I'm experimenting with very simple but fast compression algorithms with
the aim to do a third-party filter in HDF5. During my implementation
it seems like that the additional copy that requires HDF5 in order to
tranfer the data from the filter output buffer to the final destination
data area is going to have some impact in the final performance (for
decompression purposes, mainly).

Is this LZO or do you something even faster in the works? :slight_smile:

2) I suppose that it is very unlikely that the destination area for the
filter would coincide with the final data area because the HDF5 data
type conversion machinery could still be in the middle.

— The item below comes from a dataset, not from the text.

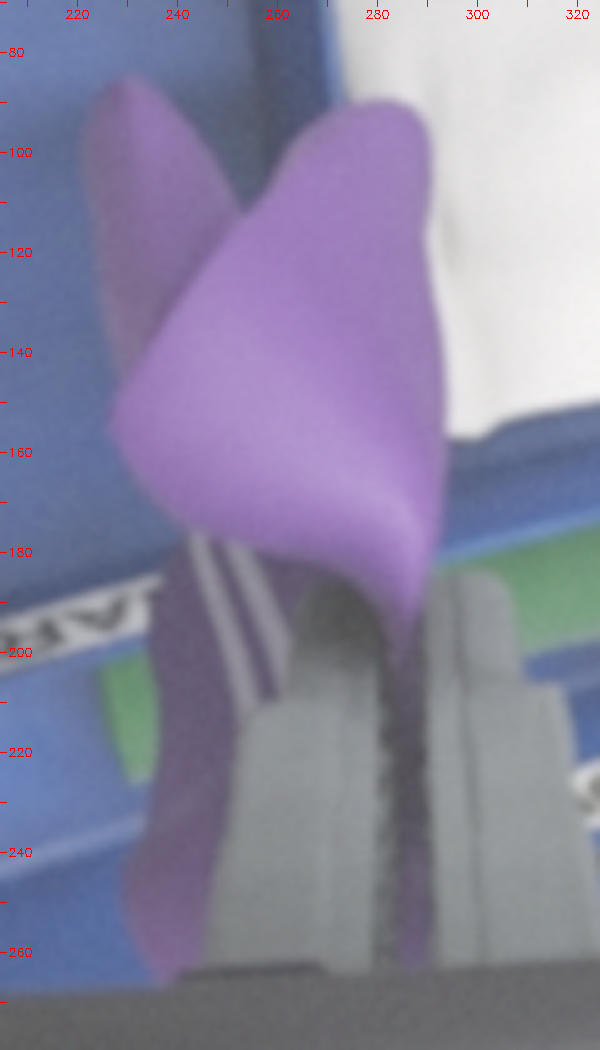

If you're talking about the copy HDF5 has to do to write to the user's
data area, it seems like there's an even bigger obstacle; the
destination dataspace isn't guaranteed to be contiguous. You'd have
to assume responsibility for scattering each chunk to its destination,
or restrict yourself to the case of contiguous memory for read/write.

Apart from 1), I suppose that if my guess in 2) is correct, perhaps the
type conversion could still be inhibited in the case that a conversion
would not be necessary (i.e. when disk types and memory types match).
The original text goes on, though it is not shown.